Тем не менее синтез все же оригинальность, и это единственная оригинальность, доступная нам. Поэтому подобные рассуждения не спасают от упрека в бессилии объяснить личность; поэтому необходимо более прямо считаться с этим упреком. Ошибочность этого упрека в том, что он слишком широк: он применим в одинаковой или почти в одинаковой мере и к любой науке. Где нет индивидуумов? В мире нет ничего реального, кроме индивидуумов. Они сами реальности, и объяснение их – задача наук. Две собаки, два дерева, два камня, подобные друг другу, насколько только можно вообразить себе, являются в такой же мере двумя индивидуумами, столь же отличными друг от друга, столь же двумя, как и два наиболее индивидуальных человека. Лейбниц давно показал, что в лесу не найдется и двух тождественных листьев. Разве это мешает естественным наукам, их классификациям и общим правилам быть вполне правомерными, т. е. удобоприложимыми к конкретным фактам? Мало того, даже наиболее тождественные геометрически кристаллы химиков совершенно несводимы друг на друга и глубоко индивидуальны в глазах человека, умеющего видеть бесконечную сложность вещей и проникнуть во внутреннее строение их атомов. Но чем иным может быть какой-либо индивидуум в любой сфере реальной действительности, как не точкой скрещения общих законов, частным случаем совпадения сил, которые всегда могут встретиться и в изолированном виде?

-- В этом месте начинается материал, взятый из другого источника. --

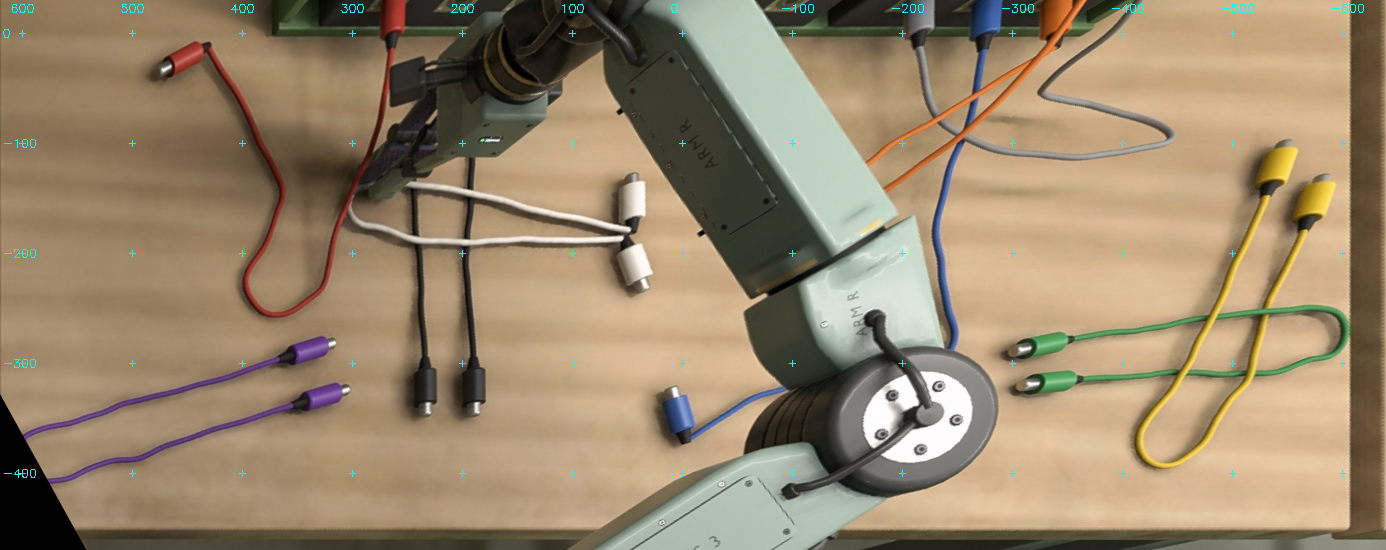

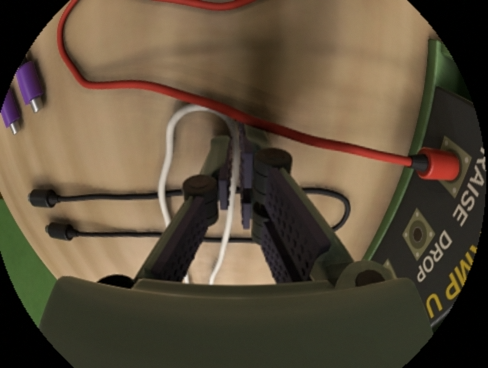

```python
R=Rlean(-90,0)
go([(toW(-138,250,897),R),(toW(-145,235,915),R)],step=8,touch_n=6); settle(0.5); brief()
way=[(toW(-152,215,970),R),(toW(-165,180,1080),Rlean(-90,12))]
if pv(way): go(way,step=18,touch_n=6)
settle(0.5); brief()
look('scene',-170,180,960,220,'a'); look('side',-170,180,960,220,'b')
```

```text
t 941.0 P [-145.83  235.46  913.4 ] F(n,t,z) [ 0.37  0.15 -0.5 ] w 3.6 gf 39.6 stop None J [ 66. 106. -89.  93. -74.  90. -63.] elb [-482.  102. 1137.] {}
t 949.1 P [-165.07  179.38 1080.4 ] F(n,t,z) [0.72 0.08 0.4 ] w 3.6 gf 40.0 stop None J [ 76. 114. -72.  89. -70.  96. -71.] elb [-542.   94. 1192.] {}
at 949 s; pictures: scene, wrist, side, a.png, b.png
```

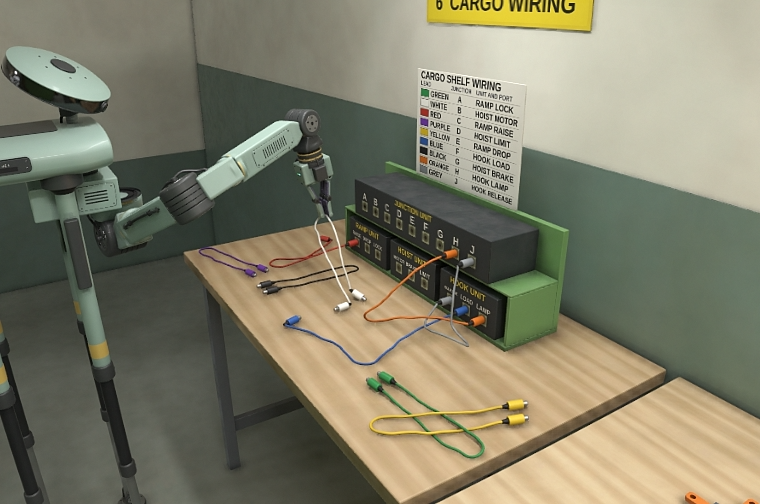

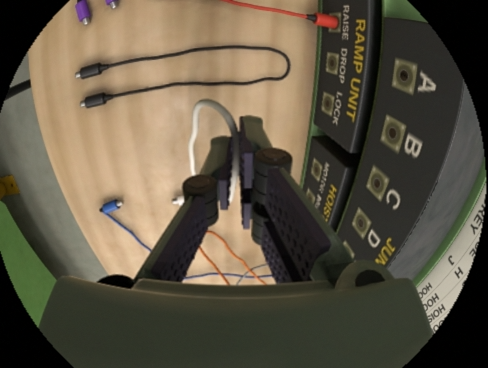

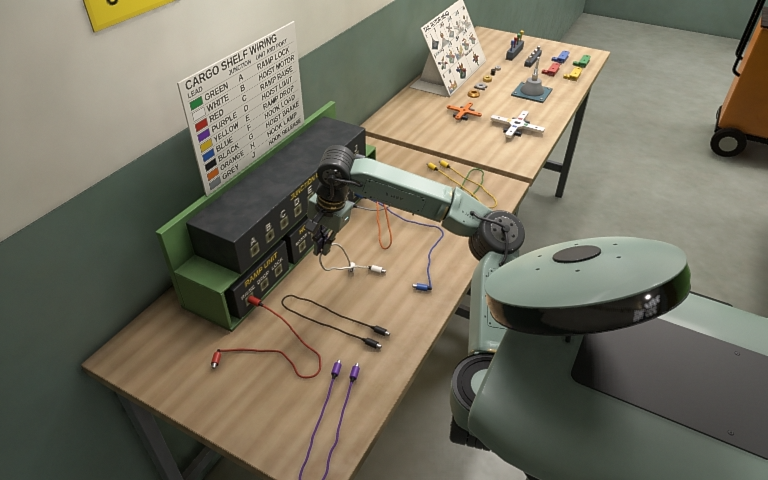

Вне этого предположения нам остается лишь вечный призыв к непознаваемому и к иррациональной интуиции мистиков. Эта схема – единственное средство, которым мы располагаем в любой области познания для выражения индивидуальных явлений; и отказаться от него – значит, в сущности, отказаться, вместе с критикой или эстетикой, от всякой науки, ибо все науки представляют собою лишь гипотетическое и приблизительное представление единственных реальностей – индивидуумов.
Нельзя сказать, что эта крайняя рознь между наукой и критикой исчезнет, когда ученые составят себе более правильное представление о критике, она исчезнет на самом деле лишь тогда, когда критики составят себе не столь суеверное представление о науке.
Но ведь вся органическая природа, иначе говоря, все что живет, предполагает принцип единства и иерархии в своих различных проявлениях, а это позволяет тому, кто обладает общим принципом этой иерархии, выводить одно проявление жизни из другого. Это именно делают повседневно естествоиспытатели. Тэн был не совсем неправ, утверждая, что метод этот еще лучше применим к великим людям, чем к среднему человеку, ибо превосходство первых большей частью обусловлено их организацией и лучшей координацией их моральных сил, иначе говоря, могуществом преобладающих черт их характера. Серьезные возражения вызывает лишь чрезмерное упрощение, к которому Тэн прибегает, ради ясности и изящества изложения, при определении преобладающих способностей великих людей, деятельность которых он рассматривает: характер никогда не укладывается целиком в одну формулу, и в особенности некоторые исключительно сложные характеры, которые далеко не всегда и не непременно бывают исключительно уравновешенными и гармоничными.
Но это лишь искусственный прием писателя, или, лучше сказать, профессора, или, что уже хуже, учителя словесности. Этот прием дал нам немало весьма блестящих и весьма ясных картин, которые при более конкретном, но зато и менее ясном изложении несомненно проиграли бы в яркости. Но это прием, а не метод, и возражения против манеры изложения отнюдь не разрушают систему.
Таким образом, после всех этих возражений остается признать, что Тэн отнюдь не исключал из своей эстетики индивидуальности, что он стремился объяснить ее, как это делают все науки и единственным возможным способом: анализируя ее, однако он несколько узко понимал этот способ, и вина в этом падает на добросовестность не ученого, но писателя: повинен не метод его, но его манера.